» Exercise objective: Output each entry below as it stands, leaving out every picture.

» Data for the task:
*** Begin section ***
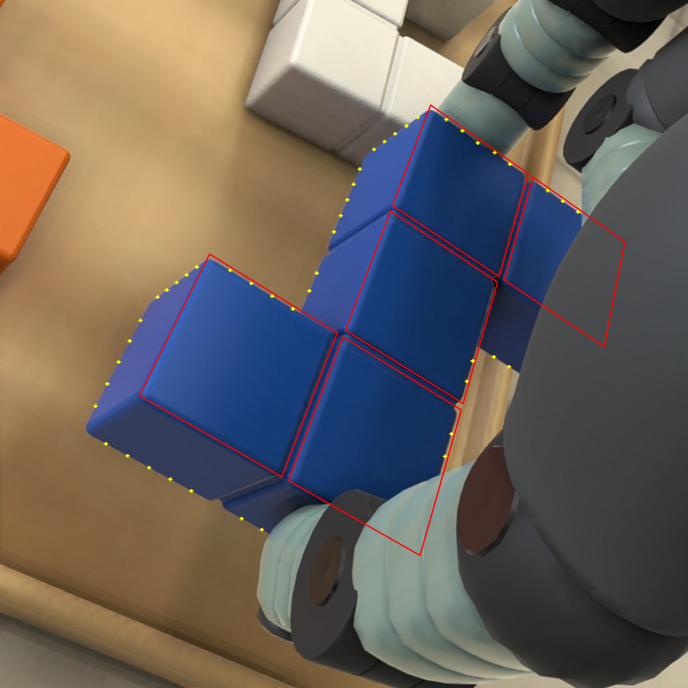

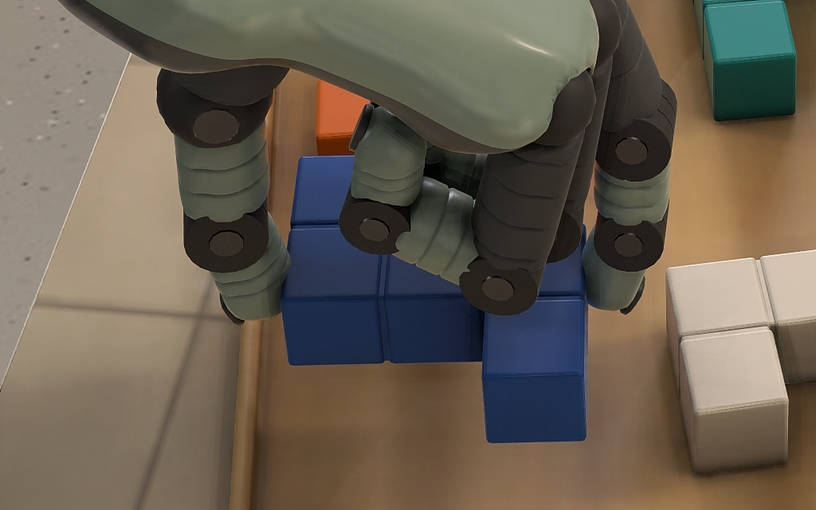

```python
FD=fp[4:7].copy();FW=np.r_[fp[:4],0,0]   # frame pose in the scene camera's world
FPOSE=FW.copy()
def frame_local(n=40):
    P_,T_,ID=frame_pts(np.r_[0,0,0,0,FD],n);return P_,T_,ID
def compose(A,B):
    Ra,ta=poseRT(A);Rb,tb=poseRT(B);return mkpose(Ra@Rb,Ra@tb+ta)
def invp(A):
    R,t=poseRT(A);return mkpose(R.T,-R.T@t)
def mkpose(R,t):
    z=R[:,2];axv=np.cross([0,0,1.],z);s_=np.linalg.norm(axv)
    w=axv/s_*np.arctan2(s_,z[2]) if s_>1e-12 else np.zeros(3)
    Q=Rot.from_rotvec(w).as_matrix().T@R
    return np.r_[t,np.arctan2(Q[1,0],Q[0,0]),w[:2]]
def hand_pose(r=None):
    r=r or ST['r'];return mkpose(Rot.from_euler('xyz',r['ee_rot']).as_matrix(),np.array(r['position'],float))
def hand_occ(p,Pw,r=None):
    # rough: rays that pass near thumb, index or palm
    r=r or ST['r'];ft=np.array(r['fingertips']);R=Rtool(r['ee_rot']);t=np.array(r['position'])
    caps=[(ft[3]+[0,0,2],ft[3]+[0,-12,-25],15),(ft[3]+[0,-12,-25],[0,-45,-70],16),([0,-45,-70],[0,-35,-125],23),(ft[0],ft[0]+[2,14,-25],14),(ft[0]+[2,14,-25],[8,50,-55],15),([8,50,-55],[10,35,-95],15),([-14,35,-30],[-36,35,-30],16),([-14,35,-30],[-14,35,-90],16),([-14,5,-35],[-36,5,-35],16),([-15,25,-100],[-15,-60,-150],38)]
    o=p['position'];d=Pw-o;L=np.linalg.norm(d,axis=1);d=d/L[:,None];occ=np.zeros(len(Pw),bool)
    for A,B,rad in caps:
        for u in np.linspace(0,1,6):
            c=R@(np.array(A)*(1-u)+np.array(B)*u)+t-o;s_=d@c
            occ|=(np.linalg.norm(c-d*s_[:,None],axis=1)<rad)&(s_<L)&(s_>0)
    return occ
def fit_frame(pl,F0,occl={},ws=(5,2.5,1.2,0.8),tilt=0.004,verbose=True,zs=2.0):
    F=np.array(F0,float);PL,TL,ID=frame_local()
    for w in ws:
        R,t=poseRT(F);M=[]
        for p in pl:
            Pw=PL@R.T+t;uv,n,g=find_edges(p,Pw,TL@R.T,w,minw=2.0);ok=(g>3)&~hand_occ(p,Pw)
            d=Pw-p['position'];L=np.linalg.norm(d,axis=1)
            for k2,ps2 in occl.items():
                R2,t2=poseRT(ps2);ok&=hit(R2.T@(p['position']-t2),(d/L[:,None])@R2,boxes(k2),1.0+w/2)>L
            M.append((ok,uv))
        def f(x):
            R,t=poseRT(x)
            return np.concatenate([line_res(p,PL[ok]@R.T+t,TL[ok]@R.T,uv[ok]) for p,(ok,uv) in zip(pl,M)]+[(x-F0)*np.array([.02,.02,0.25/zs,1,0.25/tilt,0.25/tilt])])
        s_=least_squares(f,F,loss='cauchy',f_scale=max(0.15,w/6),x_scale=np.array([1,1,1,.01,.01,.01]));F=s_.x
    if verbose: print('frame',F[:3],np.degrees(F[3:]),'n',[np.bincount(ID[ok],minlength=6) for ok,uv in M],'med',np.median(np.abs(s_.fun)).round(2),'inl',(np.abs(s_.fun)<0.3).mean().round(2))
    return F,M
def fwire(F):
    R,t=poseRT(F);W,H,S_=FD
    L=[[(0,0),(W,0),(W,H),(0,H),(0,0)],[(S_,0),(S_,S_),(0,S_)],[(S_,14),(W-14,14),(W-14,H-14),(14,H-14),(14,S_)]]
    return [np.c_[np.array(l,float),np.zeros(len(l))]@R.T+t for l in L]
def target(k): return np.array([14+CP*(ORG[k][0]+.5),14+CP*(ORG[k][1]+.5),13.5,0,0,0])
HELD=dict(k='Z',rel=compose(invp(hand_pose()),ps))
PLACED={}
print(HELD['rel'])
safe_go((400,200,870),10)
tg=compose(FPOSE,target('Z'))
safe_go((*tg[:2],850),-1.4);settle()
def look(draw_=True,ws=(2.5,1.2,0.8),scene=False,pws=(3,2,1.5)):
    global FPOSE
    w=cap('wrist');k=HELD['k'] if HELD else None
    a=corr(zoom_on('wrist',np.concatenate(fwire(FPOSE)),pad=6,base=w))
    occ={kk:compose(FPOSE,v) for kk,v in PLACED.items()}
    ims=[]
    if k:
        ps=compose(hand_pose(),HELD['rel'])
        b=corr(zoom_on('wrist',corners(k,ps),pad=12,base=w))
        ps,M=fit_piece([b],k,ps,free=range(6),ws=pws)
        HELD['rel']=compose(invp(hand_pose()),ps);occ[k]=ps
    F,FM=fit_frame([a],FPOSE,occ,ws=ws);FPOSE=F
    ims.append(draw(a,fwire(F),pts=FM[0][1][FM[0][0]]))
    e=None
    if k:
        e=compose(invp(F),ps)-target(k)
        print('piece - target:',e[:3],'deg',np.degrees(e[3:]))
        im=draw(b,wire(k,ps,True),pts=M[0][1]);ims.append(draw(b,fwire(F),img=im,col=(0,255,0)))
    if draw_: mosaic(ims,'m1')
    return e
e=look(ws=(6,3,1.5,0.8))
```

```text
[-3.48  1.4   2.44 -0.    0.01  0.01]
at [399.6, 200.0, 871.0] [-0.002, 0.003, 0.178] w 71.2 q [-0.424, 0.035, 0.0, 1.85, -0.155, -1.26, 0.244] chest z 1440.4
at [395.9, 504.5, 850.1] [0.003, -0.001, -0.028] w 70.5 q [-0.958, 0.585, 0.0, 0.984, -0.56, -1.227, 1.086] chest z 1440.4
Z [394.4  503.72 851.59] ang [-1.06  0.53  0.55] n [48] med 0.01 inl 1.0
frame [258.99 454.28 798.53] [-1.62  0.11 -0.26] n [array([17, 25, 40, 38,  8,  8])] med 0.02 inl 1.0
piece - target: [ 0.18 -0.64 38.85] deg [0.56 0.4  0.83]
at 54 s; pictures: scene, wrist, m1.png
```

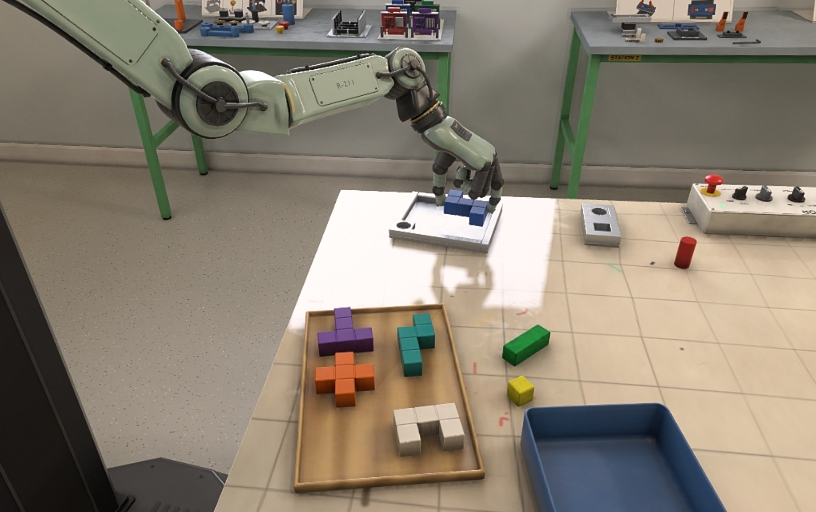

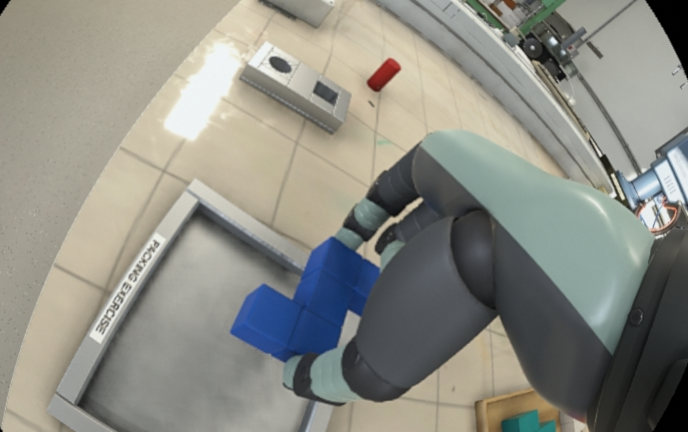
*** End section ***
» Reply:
```python
FD=fp[4:7].copy();FW=np.r_[fp[:4],0,0]   # frame pose in the scene camera's world
FPOSE=FW.copy()
def frame_local(n=40):
    P_,T_,ID=frame_pts(np.r_[0,0,0,0,FD],n);return P_,T_,ID
def compose(A,B):
    Ra,ta=poseRT(A);Rb,tb=poseRT(B);return mkpose(Ra@Rb,Ra@tb+ta)
def invp(A):
    R,t=poseRT(A);return mkpose(R.T,-R.T@t)
def mkpose(R,t):
    z=R[:,2];axv=np.cross([0,0,1.],z);s_=np.linalg.norm(axv)
    w=axv/s_*np.arctan2(s_,z[2]) if s_>1e-12 else np.zeros(3)
    Q=Rot.from_rotvec(w).as_matrix().T@R
    return np.r_[t,np.arctan2(Q[1,0],Q[0,0]),w[:2]]
def hand_pose(r=None):
    r=r or ST['r'];return mkpose(Rot.from_euler('xyz',r['ee_rot']).as_matrix(),np.array(r['position'],float))
def hand_occ(p,Pw,r=None):
    # rough: rays that pass near thumb, index or palm
    r=r or ST['r'];ft=np.array(r['fingertips']);R=Rtool(r['ee_rot']);t=np.array(r['position'])
    caps=[(ft[3]+[0,0,2],ft[3]+[0,-12,-25],15),(ft[3]+[0,-12,-25],[0,-45,-70],16),([0,-45,-70],[0,-35,-125],23),(ft[0],ft[0]+[2,14,-25],14),(ft[0]+[2,14,-25],[8,50,-55],15),([8,50,-55],[10,35,-95],15),([-14,35,-30],[-36,35,-30],16),([-14,35,-30],[-14,35,-90],16),([-14,5,-35],[-36,5,-35],16),([-15,25,-100],[-15,-60,-150],38)]
    o=p['position'];d=Pw-o;L=np.linalg.norm(d,axis=1);d=d/L[:,None];occ=np.zeros(len(Pw),bool)
    for A,B,rad in caps:
        for u in np.linspace(0,1,6):
            c=R@(np.array(A)*(1-u)+np.array(B)*u)+t-o;s_=d@c
            occ|=(np.linalg.norm(c-d*s_[:,None],axis=1)<rad)&(s_<L)&(s_>0)
    return occ
def fit_frame(pl,F0,occl={},ws=(5,2.5,1.2,0.8),tilt=0.004,verbose=True,zs=2.0):
    F=np.array(F0,float);PL,TL,ID=frame_local()
    for w in ws:
        R,t=poseRT(F);M=[]
        for p in pl:
            Pw=PL@R.T+t;uv,n,g=find_edges(p,Pw,TL@R.T,w,minw=2.0);ok=(g>3)&~hand_occ(p,Pw)
            d=Pw-p['position'];L=np.linalg.norm(d,axis=1)
            for k2,ps2 in occl.items():
                R2,t2=poseRT(ps2);ok&=hit(R2.T@(p['position']-t2),(d/L[:,None])@R2,boxes(k2),1.0+w/2)>L
            M.append((ok,uv))
        def f(x):
            R,t=poseRT(x)
            return np.concatenate([line_res(p,PL[ok]@R.T+t,TL[ok]@R.T,uv[ok]) for p,(ok,uv) in zip(pl,M)]+[(x-F0)*np.array([.02,.02,0.25/zs,1,0.25/tilt,0.25/tilt])])
        s_=least_squares(f,F,loss='cauchy',f_scale=max(0.15,w/6),x_scale=np.array([1,1,1,.01,.01,.01]));F=s_.x
    if verbose: print('frame',F[:3],np.degrees(F[3:]),'n',[np.bincount(ID[ok],minlength=6) for ok,uv in M],'med',np.median(np.abs(s_.fun)).round(2),'inl',(np.abs(s_.fun)<0.3).mean().round(2))
    return F,M
def fwire(F):
    R,t=poseRT(F);W,H,S_=FD
    L=[[(0,0),(W,0),(W,H),(0,H),(0,0)],[(S_,0),(S_,S_),(0,S_)],[(S_,14),(W-14,14),(W-14,H-14),(14,H-14),(14,S_)]]
    return [np.c_[np.array(l,float),np.zeros(len(l))]@R.T+t for l in L]
def target(k): return np.array([14+CP*(ORG[k][0]+.5),14+CP*(ORG[k][1]+.5),13.5,0,0,0])
HELD=dict(k='Z',rel=compose(invp(hand_pose()),ps))
PLACED={}
print(HELD['rel'])
safe_go((400,200,870),10)
tg=compose(FPOSE,target('Z'))
safe_go((*tg[:2],850),-1.4);settle()
def look(draw_=True,ws=(2.5,1.2,0.8),scene=False,pws=(3,2,1.5)):
    global FPOSE
    w=cap('wrist');k=HELD['k'] if HELD else None
    a=corr(zoom_on('wrist',np.concatenate(fwire(FPOSE)),pad=6,base=w))
    occ={kk:compose(FPOSE,v) for kk,v in PLACED.items()}
    ims=[]
    if k:
        ps=compose(hand_pose(),HELD['rel'])
        b=corr(zoom_on('wrist',corners(k,ps),pad=12,base=w))
        ps,M=fit_piece([b],k,ps,free=range(6),ws=pws)
        HELD['rel']=compose(invp(hand_pose()),ps);occ[k]=ps
    F,FM=fit_frame([a],FPOSE,occ,ws=ws);FPOSE=F
    ims.append(draw(a,fwire(F),pts=FM[0][1][FM[0][0]]))
    e=None
    if k:
        e=compose(invp(F),ps)-target(k)
        print('piece - target:',e[:3],'deg',np.degrees(e[3:]))
        im=draw(b,wire(k,ps,True),pts=M[0][1]);ims.append(draw(b,fwire(F),img=im,col=(0,255,0)))
    if draw_: mosaic(ims,'m1')
    return e
e=look(ws=(6,3,1.5,0.8))
```

```text
[-3.48  1.4   2.44 -0.    0.01  0.01]
at [399.6, 200.0, 871.0] [-0.002, 0.003, 0.178] w 71.2 q [-0.424, 0.035, 0.0, 1.85, -0.155, -1.26, 0.244] chest z 1440.4
at [395.9, 504.5, 850.1] [0.003, -0.001, -0.028] w 70.5 q [-0.958, 0.585, 0.0, 0.984, -0.56, -1.227, 1.086] chest z 1440.4
Z [394.4  503.72 851.59] ang [-1.06  0.53  0.55] n [48] med 0.01 inl 1.0
frame [258.99 454.28 798.53] [-1.62  0.11 -0.26] n [array([17, 25, 40, 38,  8,  8])] med 0.02 inl 1.0
piece - target: [ 0.18 -0.64 38.85] deg [0.56 0.4  0.83]
at 54 s; pictures: scene, wrist, m1.png
```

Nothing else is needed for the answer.